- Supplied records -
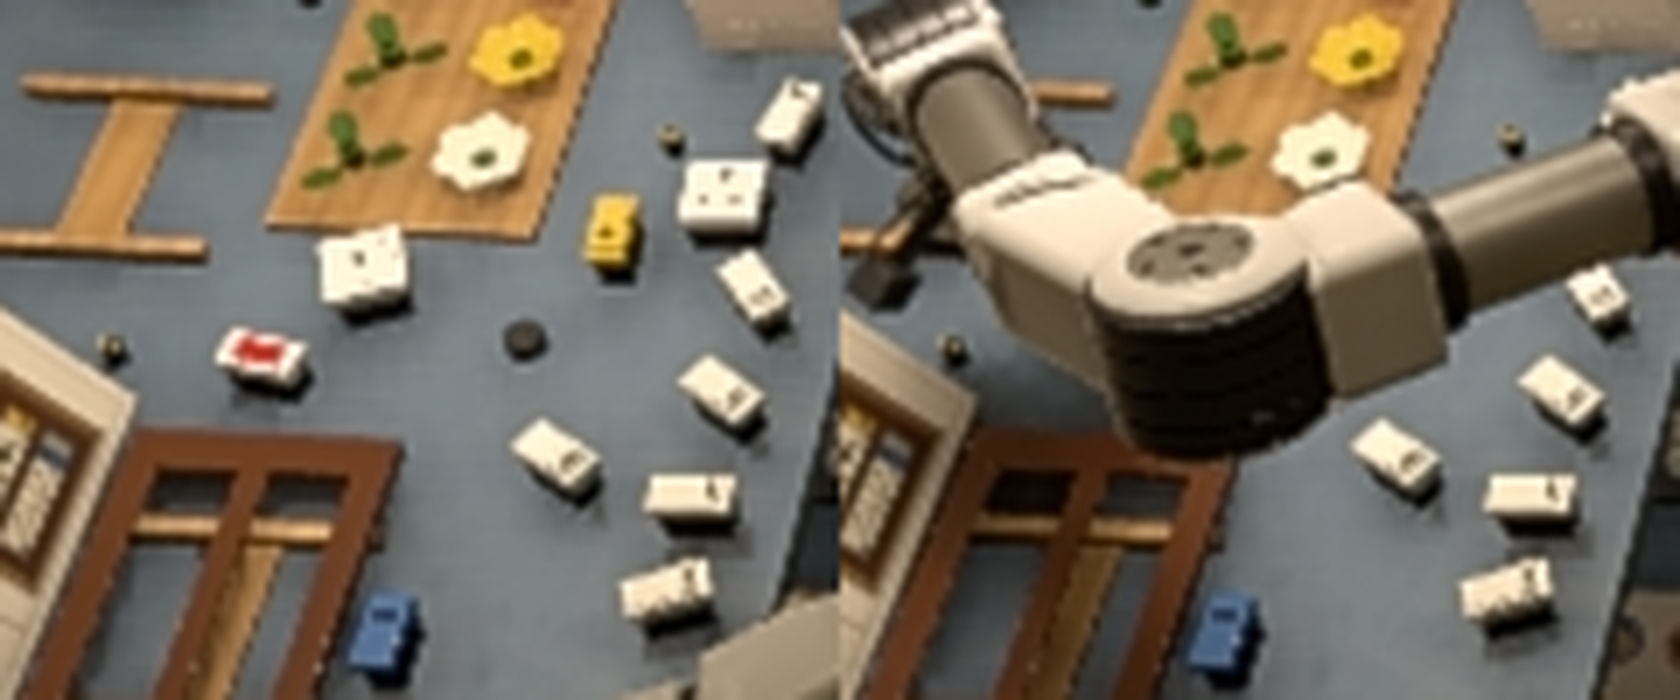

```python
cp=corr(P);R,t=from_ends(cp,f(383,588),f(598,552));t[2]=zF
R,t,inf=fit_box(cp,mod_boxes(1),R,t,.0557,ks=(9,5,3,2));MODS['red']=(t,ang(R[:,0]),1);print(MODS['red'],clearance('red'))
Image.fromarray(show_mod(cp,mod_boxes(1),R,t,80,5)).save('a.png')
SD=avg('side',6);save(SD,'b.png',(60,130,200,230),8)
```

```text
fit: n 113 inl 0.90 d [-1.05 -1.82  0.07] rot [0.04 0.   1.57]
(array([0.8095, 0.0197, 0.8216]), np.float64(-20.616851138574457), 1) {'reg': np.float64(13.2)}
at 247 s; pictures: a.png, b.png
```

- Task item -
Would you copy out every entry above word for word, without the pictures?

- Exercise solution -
```python
cp=corr(P);R,t=from_ends(cp,f(383,588),f(598,552));t[2]=zF
R,t,inf=fit_box(cp,mod_boxes(1),R,t,.0557,ks=(9,5,3,2));MODS['red']=(t,ang(R[:,0]),1);print(MODS['red'],clearance('red'))
Image.fromarray(show_mod(cp,mod_boxes(1),R,t,80,5)).save('a.png')
SD=avg('side',6);save(SD,'b.png',(60,130,200,230),8)
```

```text
fit: n 113 inl 0.90 d [-1.05 -1.82  0.07] rot [0.04 0.   1.57]
(array([0.8095, 0.0197, 0.8216]), np.float64(-20.616851138574457), 1) {'reg': np.float64(13.2)}
at 247 s; pictures: a.png, b.png
```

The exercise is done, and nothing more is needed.